When He Traveled Time, for the Future of Mankind

By kingsmartarse | Books | January 21, 2010 |

By kingsmartarse | Books | January 21, 2010 |


I always find it a difficult situation when a friend suggests something for me to enjoy because they so thoroughly enjoyed it themselves. It pressures me want to like it in exactly the same way they do, though that is highly improbable. That is the case I find myself in with Kurt Vonnegut’s Slaughterhouse-Five. It was on my to-read list due to Vonnegut’s acclaim alone, but my good buddy sent it to me as a care package. In the book, he wrote, “Enjoy this masterpiece.” Masterpiece. That is a lot of pressure.

The meat of Slaughterhouse-Five follows the eventful life of an American soldier named Billy Pilgrim. Billy Pilgrim is captured during World War II and ends up surviving the Dresden bombings and later goes on to become an optometrist, marry a fat woman named Valencia, survives a plane crash, and is kidnapped by aliens called Tralfamadorians. And somewhere in all of this, he has become unstuck in time.
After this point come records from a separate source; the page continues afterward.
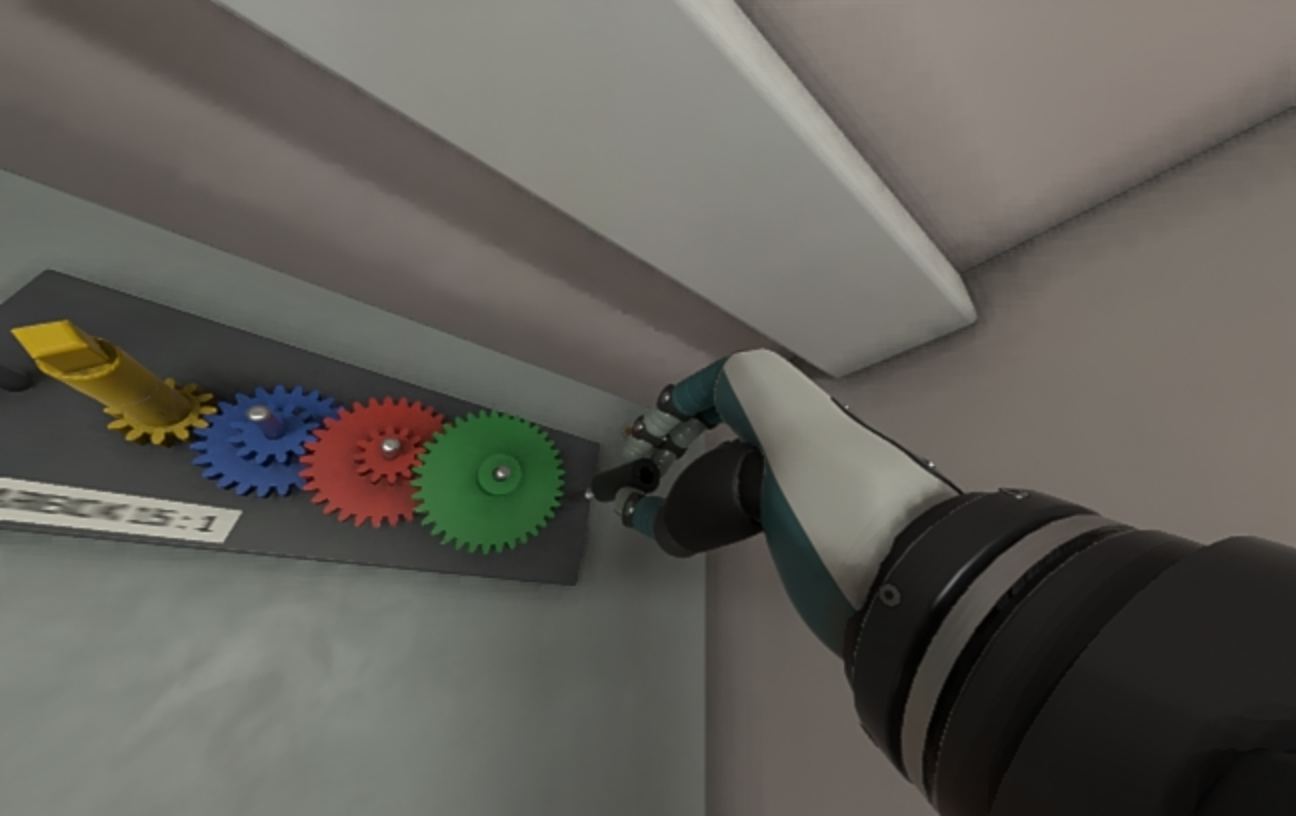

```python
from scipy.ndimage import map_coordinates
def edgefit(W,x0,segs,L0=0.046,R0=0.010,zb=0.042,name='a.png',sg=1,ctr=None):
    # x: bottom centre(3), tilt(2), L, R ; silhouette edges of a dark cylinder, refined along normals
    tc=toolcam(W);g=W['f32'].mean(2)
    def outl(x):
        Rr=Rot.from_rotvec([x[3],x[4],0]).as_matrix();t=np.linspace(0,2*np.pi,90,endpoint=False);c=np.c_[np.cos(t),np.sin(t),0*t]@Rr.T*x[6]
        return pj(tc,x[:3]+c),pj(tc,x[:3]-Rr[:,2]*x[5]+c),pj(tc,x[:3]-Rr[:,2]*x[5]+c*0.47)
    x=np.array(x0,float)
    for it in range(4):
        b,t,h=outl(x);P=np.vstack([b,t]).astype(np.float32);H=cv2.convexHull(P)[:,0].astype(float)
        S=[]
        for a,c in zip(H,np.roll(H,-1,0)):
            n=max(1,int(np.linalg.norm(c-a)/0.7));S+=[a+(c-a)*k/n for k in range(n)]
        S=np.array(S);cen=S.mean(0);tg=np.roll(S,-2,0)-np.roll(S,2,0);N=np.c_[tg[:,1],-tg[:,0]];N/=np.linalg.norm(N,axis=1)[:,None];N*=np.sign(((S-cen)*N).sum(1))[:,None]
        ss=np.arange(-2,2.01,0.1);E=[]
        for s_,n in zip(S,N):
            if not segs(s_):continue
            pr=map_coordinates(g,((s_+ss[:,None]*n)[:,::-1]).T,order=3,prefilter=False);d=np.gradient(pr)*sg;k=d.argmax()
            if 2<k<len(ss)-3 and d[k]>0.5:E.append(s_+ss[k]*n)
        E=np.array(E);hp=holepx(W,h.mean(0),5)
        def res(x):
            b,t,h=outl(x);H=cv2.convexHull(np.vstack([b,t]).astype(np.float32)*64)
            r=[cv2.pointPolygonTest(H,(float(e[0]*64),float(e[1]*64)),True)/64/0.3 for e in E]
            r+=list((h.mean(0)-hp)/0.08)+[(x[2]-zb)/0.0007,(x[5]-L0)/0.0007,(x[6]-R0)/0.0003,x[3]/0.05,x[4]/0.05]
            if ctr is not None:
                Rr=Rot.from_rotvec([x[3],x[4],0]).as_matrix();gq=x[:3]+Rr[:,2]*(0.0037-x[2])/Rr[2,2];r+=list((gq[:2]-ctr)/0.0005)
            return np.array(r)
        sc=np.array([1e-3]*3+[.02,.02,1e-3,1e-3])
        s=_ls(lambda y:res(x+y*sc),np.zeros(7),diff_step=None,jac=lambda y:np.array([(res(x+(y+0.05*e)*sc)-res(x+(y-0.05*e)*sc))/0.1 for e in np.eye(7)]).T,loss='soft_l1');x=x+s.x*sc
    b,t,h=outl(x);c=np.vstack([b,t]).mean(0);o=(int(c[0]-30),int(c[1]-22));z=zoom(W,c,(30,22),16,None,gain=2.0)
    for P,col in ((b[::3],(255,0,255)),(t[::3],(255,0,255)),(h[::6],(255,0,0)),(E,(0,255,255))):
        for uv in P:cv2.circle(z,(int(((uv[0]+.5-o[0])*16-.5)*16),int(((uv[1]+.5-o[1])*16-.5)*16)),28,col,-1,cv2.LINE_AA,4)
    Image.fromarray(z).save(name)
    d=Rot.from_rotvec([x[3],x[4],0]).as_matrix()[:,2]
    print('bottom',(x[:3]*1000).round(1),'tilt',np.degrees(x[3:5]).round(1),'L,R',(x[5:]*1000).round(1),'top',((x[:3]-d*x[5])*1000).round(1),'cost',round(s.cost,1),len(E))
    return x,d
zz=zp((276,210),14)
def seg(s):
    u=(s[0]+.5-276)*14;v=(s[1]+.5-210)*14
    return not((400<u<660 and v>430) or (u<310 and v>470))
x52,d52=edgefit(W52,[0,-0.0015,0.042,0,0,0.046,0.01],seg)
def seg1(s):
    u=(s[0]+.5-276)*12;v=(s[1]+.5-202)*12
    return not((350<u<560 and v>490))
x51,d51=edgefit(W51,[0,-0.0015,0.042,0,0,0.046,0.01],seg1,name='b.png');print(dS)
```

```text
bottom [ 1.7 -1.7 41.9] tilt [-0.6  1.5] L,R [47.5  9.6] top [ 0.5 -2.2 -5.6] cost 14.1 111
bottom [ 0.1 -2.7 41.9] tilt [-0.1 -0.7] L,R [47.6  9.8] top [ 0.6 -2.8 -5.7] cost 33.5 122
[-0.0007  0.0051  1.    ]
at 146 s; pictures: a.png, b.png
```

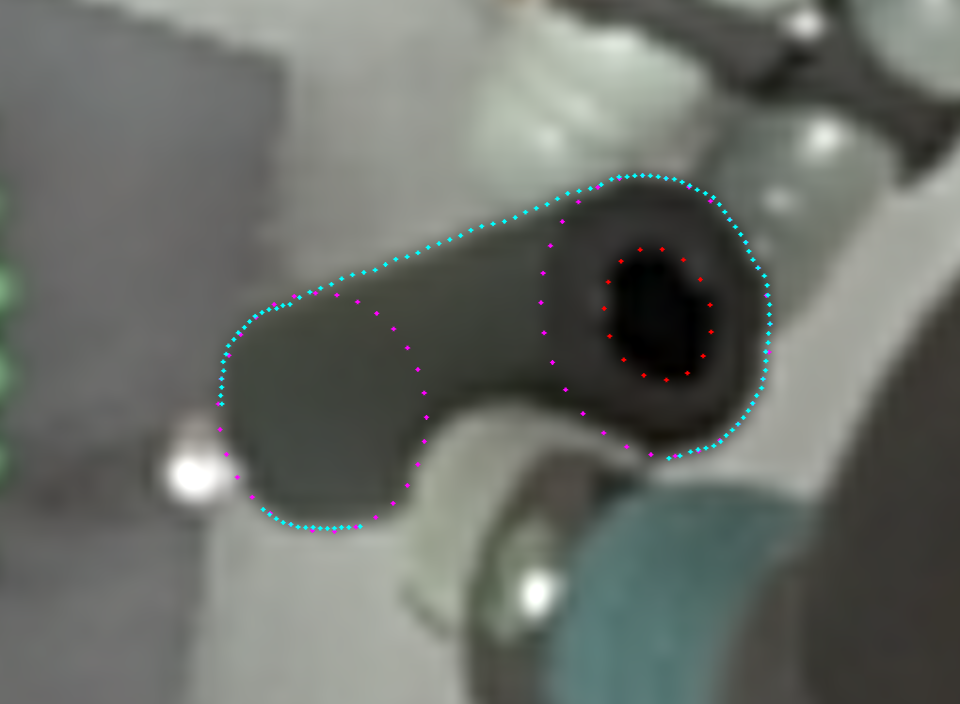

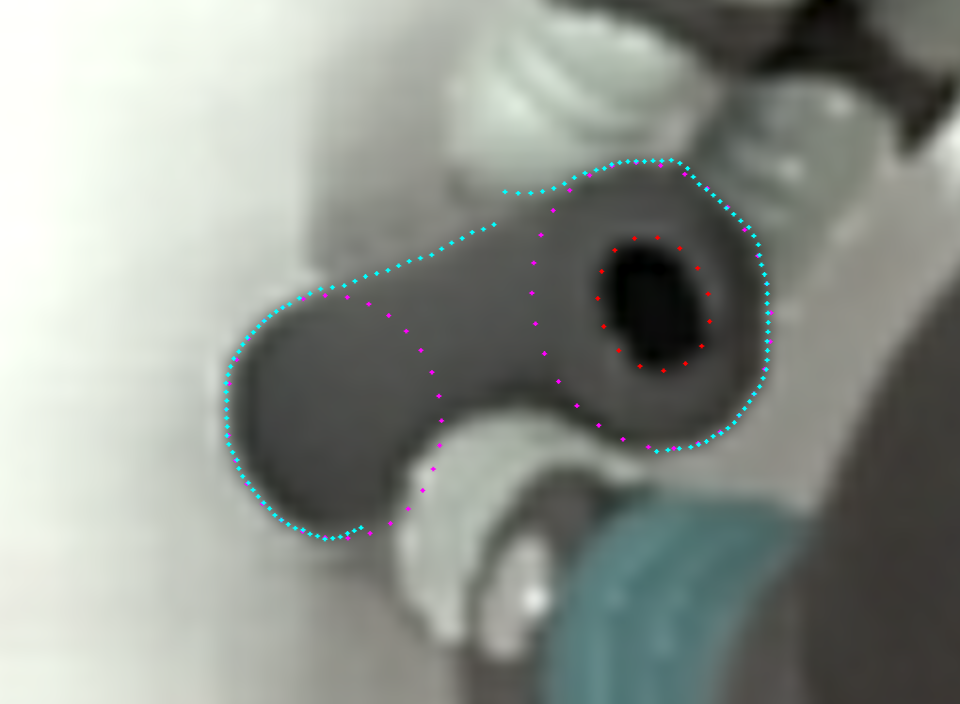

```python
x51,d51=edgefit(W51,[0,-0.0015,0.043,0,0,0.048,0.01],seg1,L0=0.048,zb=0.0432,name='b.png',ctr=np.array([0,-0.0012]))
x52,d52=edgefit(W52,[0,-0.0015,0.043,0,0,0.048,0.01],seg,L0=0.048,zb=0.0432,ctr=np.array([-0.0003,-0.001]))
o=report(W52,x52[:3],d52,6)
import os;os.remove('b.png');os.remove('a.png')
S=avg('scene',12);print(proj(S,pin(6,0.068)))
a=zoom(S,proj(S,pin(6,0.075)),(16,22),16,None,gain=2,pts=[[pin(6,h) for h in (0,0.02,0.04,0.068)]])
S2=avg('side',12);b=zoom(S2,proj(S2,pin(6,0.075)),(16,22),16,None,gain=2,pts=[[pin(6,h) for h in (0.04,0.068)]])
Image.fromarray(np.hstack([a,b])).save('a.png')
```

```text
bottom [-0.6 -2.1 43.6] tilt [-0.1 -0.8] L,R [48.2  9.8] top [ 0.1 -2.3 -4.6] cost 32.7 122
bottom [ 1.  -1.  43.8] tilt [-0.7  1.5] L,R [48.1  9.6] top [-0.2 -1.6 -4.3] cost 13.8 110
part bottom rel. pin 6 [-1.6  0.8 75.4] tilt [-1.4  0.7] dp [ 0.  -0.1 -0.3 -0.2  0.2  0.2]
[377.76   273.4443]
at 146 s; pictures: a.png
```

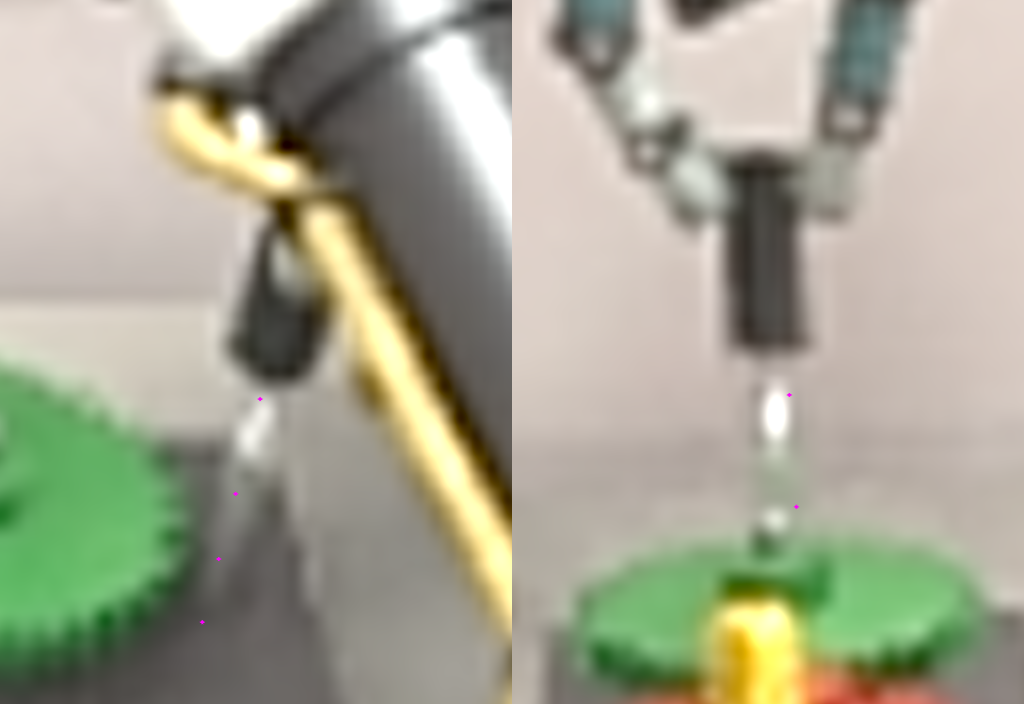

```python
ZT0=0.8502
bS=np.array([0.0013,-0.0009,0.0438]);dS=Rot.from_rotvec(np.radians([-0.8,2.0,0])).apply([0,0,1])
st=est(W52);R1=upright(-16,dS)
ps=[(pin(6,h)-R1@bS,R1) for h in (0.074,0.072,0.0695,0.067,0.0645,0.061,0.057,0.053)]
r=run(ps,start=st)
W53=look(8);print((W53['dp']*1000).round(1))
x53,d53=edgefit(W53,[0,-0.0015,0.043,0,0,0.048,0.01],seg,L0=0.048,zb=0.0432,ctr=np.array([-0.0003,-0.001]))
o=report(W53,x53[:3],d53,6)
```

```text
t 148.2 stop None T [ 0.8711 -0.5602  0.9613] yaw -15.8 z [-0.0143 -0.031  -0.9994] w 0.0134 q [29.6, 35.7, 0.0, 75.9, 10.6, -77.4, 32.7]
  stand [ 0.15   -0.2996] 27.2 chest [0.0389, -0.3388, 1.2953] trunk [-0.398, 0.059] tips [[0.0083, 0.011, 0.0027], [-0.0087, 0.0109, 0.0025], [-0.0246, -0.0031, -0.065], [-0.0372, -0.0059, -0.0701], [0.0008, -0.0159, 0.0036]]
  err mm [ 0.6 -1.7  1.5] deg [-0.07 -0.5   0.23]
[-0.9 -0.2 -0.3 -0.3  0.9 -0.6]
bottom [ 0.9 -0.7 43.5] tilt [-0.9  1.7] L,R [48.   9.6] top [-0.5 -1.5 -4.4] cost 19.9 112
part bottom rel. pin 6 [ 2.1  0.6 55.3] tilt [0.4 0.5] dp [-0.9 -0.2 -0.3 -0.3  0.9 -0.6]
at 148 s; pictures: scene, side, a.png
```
As such, he unexpectedly moves through each of these events in his life at random, giving the story a non-linear chronology.

While it may seem that this would make the story confusing and convoluted, it actually worked really well. Every scene feels like a small window of Billy’s life. You are not listening to a biography of man, but rather listening to the man tell you his stories (but it’s a third-person narrative). He tells you what parts he wants whenever he feels like they need to be said, with no regard for a consistent time line. It’s an ironic twist because Vonnegut actually has characters in the story who live on that idea: the alien Tralfamadorians. As it’s explained, the Tralfamadorians are aliens who can see in the fourth dimension. This ability causes some misunderstandings between Billy and his captors, but the Tralfamadorians explain their view to Billy. As humans, our lives seem to be a series of choices, a cause and the following effect, and at the end of life, a person ceases to exist. For Tralfamadorians, because they can see in the fourth dimension and therefore see all moments at exactly the same time, there is essentially no choice in life; everything is predestined. Everything has already happened, has always happened that way, and will always happen that way. Therefore beings do not cease to exist to the Tralfamadorians; they are still alive because they continue to exist in other moments, the moments we consider the past. As we follow Billy through his jumps to different points of his life, we see that the narrator references this logic more and more since Billy has already seen what comes next (i.e. Edgar Derby’s death, Billy’s own death). This logic also seems to be the backbone of Vonnegut’s most famous phrase, “So it goes.”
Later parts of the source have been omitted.